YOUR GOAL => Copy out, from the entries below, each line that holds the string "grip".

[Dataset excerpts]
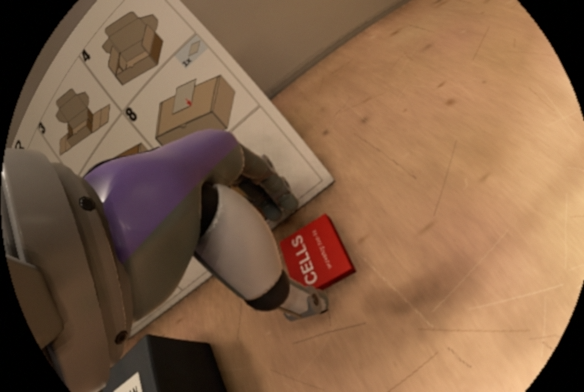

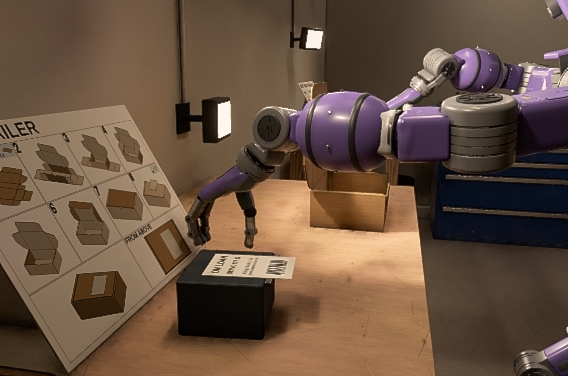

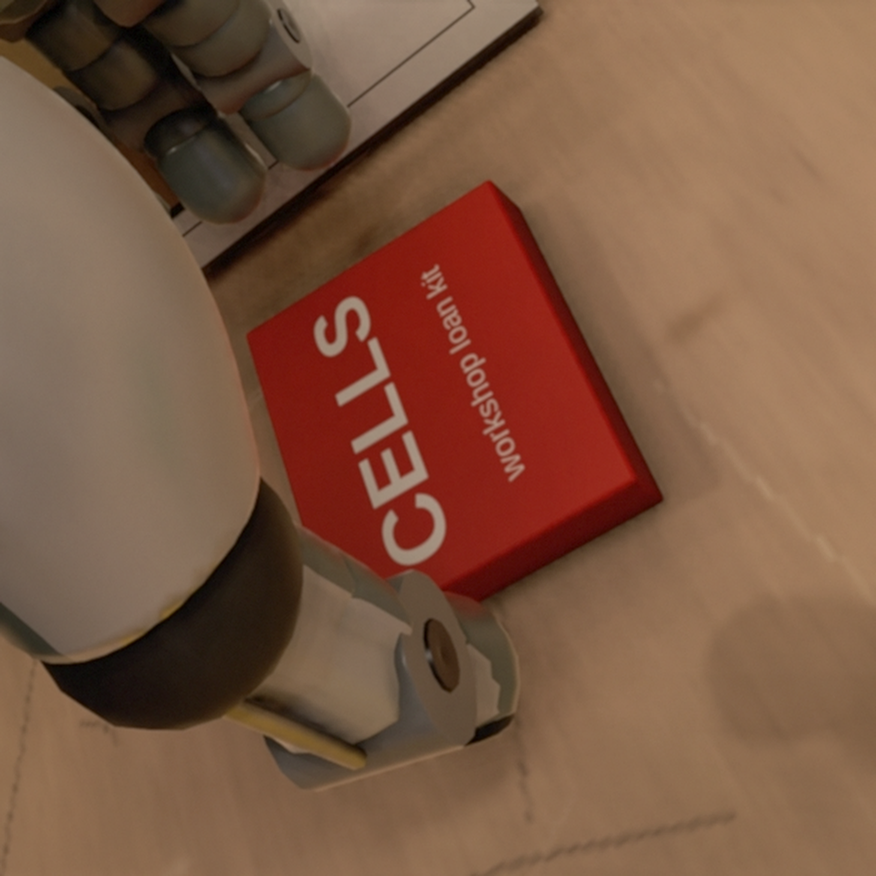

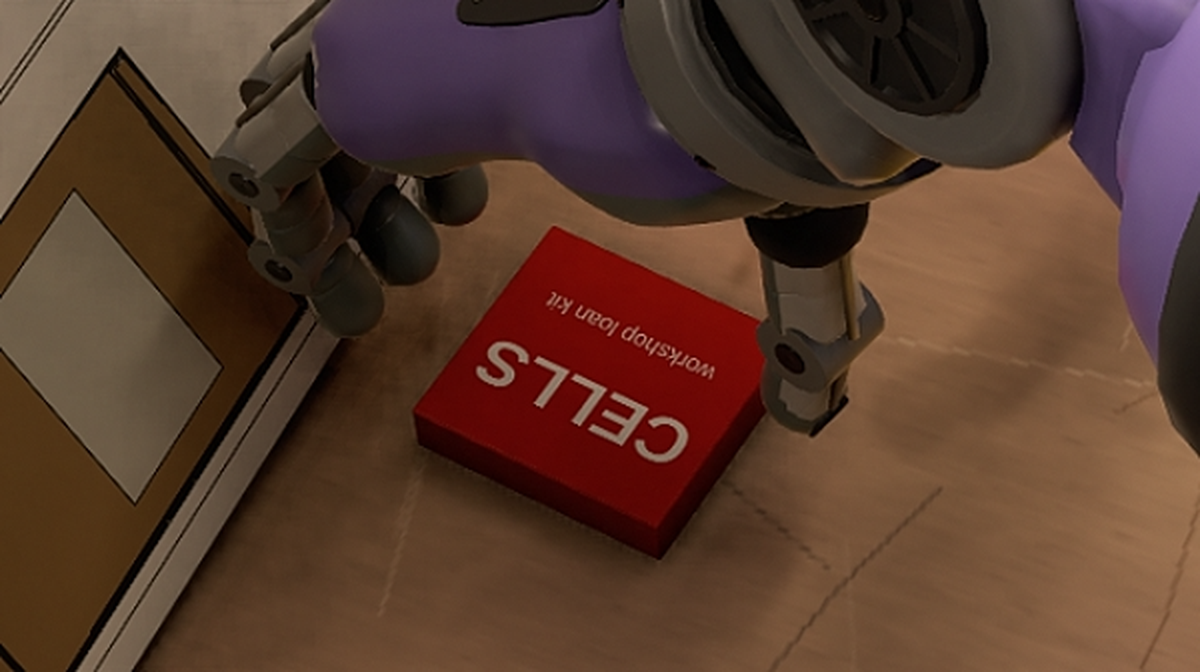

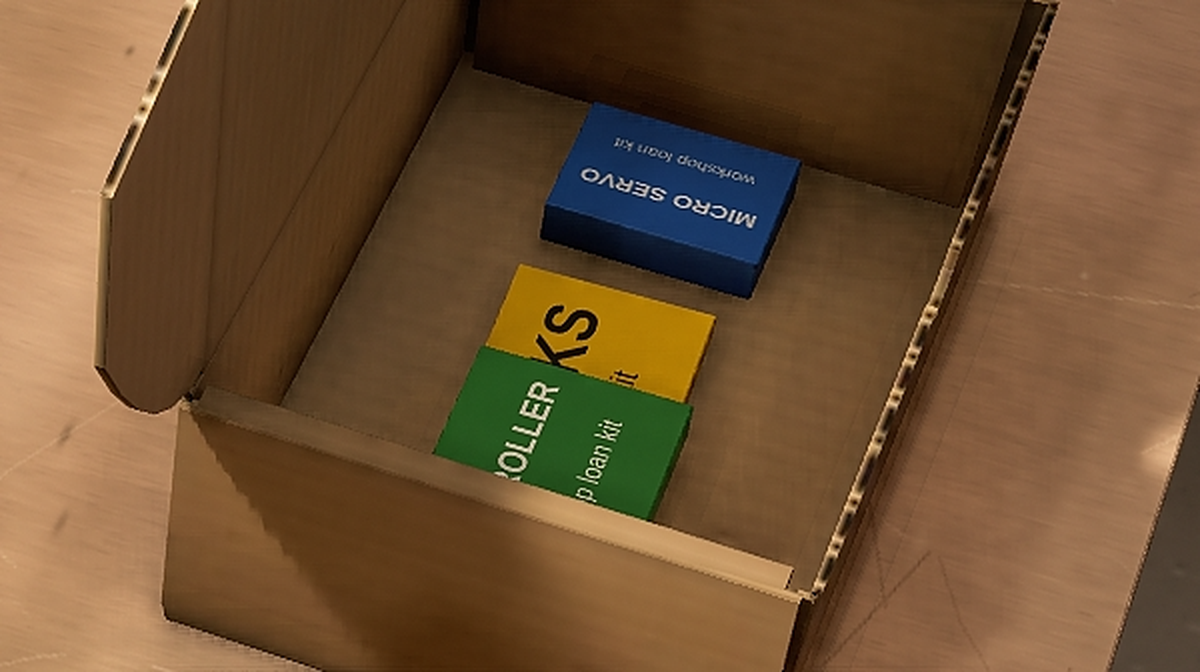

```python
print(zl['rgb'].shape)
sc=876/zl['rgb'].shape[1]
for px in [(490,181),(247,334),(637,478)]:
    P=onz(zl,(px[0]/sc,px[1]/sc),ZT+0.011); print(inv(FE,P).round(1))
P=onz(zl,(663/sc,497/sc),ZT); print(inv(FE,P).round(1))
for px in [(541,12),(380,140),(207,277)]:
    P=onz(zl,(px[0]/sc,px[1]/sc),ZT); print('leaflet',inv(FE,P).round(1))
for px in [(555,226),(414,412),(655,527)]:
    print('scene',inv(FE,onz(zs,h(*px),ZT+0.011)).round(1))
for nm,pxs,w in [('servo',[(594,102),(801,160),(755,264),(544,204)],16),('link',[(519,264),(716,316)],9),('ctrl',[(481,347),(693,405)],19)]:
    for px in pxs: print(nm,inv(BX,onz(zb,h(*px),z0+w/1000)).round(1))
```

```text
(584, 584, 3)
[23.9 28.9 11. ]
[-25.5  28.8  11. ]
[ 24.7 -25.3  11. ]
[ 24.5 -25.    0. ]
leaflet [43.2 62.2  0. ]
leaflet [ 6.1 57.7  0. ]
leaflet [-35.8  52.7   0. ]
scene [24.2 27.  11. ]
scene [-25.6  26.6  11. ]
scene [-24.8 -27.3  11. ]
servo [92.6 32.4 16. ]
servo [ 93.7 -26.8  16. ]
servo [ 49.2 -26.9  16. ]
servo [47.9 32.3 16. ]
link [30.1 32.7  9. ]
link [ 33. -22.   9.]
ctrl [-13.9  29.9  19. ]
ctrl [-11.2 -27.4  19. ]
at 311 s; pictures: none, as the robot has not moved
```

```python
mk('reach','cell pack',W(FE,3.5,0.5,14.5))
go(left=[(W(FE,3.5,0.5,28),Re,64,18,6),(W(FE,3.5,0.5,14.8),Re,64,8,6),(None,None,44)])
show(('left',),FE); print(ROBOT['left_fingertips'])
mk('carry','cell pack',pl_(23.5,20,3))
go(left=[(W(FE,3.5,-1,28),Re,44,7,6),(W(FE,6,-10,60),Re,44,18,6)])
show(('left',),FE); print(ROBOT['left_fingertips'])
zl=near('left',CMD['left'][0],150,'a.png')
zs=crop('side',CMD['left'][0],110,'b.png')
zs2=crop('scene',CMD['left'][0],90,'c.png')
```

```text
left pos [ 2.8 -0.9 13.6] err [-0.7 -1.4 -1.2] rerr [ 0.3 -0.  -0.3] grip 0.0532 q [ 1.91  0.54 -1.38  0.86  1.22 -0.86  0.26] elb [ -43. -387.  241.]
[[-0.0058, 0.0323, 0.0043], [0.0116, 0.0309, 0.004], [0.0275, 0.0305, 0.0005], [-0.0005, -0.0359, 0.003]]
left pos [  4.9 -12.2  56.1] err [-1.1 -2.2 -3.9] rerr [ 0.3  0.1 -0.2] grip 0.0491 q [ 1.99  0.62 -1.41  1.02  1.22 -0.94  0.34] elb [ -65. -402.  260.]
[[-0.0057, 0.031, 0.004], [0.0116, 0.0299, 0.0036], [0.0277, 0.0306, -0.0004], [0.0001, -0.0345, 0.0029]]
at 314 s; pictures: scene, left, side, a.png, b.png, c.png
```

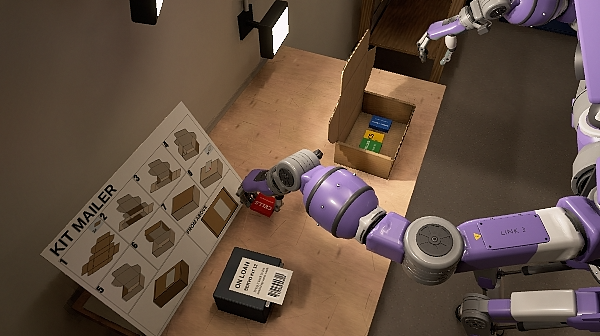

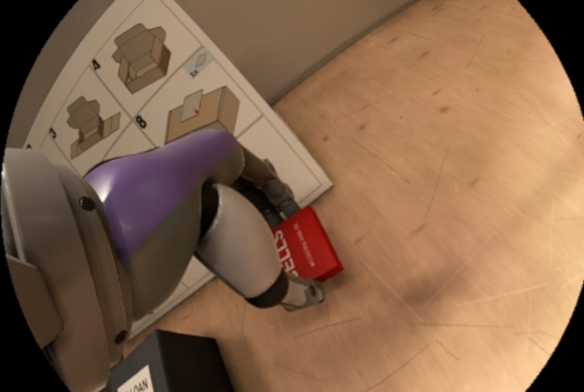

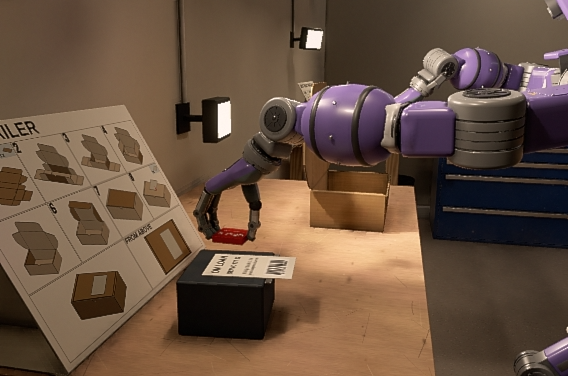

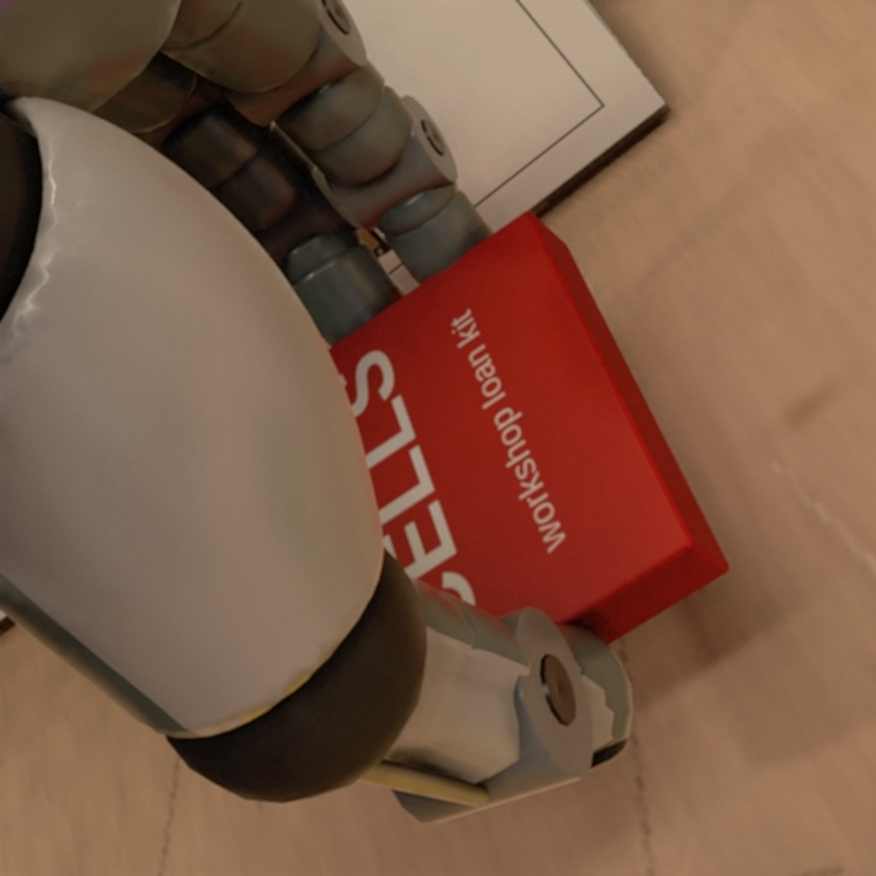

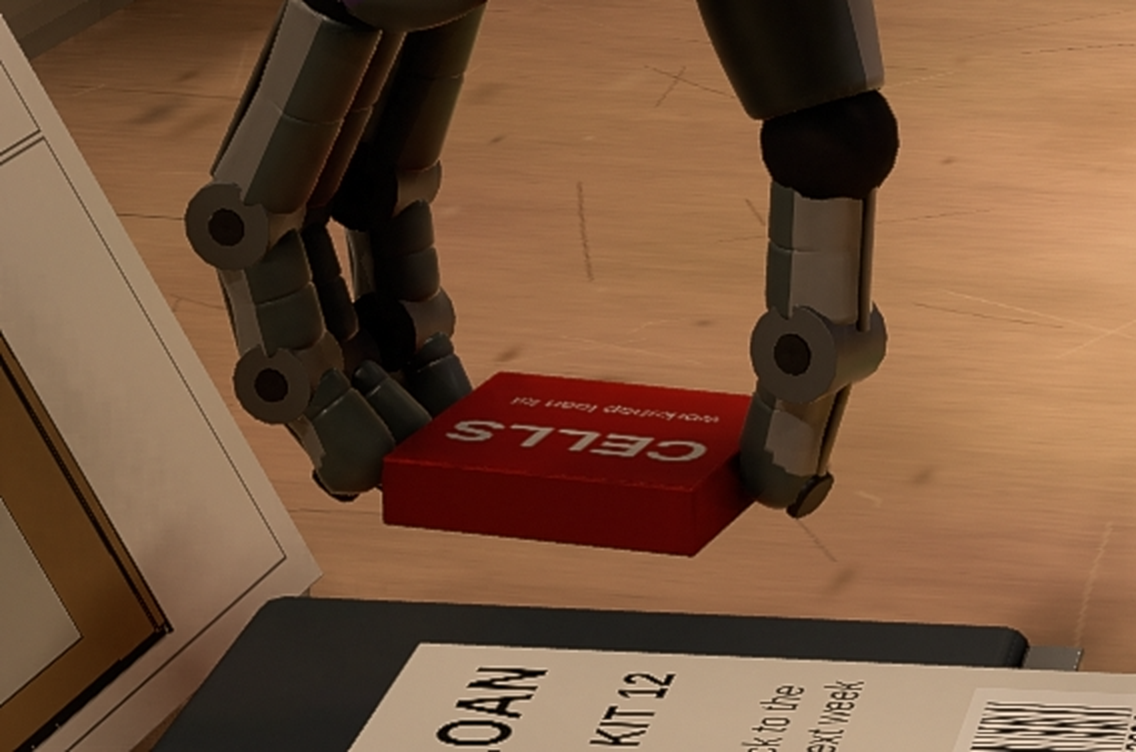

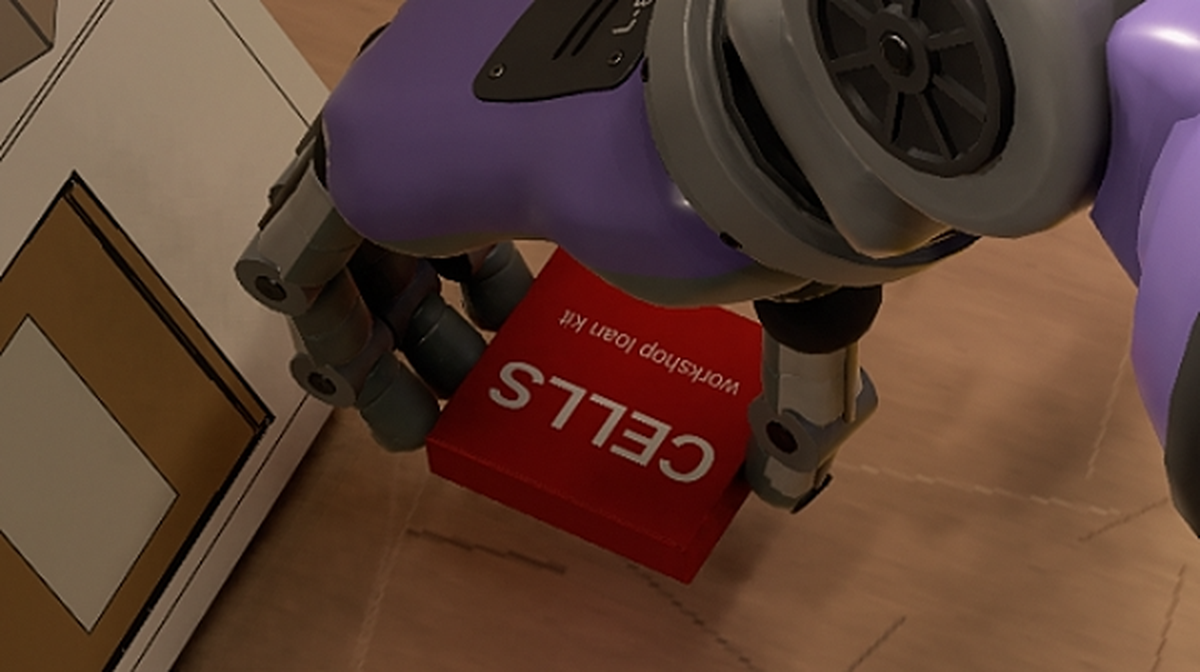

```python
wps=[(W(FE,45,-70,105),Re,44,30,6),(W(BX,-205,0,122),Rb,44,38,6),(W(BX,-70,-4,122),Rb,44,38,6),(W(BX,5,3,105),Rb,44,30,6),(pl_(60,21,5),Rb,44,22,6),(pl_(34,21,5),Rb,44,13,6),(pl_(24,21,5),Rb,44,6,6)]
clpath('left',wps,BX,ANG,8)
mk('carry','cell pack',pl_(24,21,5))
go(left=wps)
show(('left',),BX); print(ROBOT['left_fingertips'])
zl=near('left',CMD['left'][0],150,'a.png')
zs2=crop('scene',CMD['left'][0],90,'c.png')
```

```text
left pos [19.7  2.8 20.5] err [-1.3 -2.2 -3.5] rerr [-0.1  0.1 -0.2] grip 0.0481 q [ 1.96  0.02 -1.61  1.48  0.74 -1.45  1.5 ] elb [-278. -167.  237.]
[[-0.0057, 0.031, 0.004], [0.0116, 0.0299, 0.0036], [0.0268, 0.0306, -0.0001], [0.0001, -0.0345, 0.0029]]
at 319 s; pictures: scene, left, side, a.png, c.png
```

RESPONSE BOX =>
left pos [ 2.8 -0.9 13.6] err [-0.7 -1.4 -1.2] rerr [ 0.3 -0.  -0.3] grip 0.0532 q [ 1.91  0.54 -1.38  0.86  1.22 -0.86  0.26] elb [ -43. -387.  241.]
left pos [  4.9 -12.2  56.1] err [-1.1 -2.2 -3.9] rerr [ 0.3  0.1 -0.2] grip 0.0491 q [ 1.99  0.62 -1.41  1.02  1.22 -0.94  0.34] elb [ -65. -402.  260.]
left pos [19.7  2.8 20.5] err [-1.3 -2.2 -3.5] rerr [-0.1  0.1 -0.2] grip 0.0481 q [ 1.96  0.02 -1.61  1.48  0.74 -1.45  1.5 ] elb [-278. -167.  237.]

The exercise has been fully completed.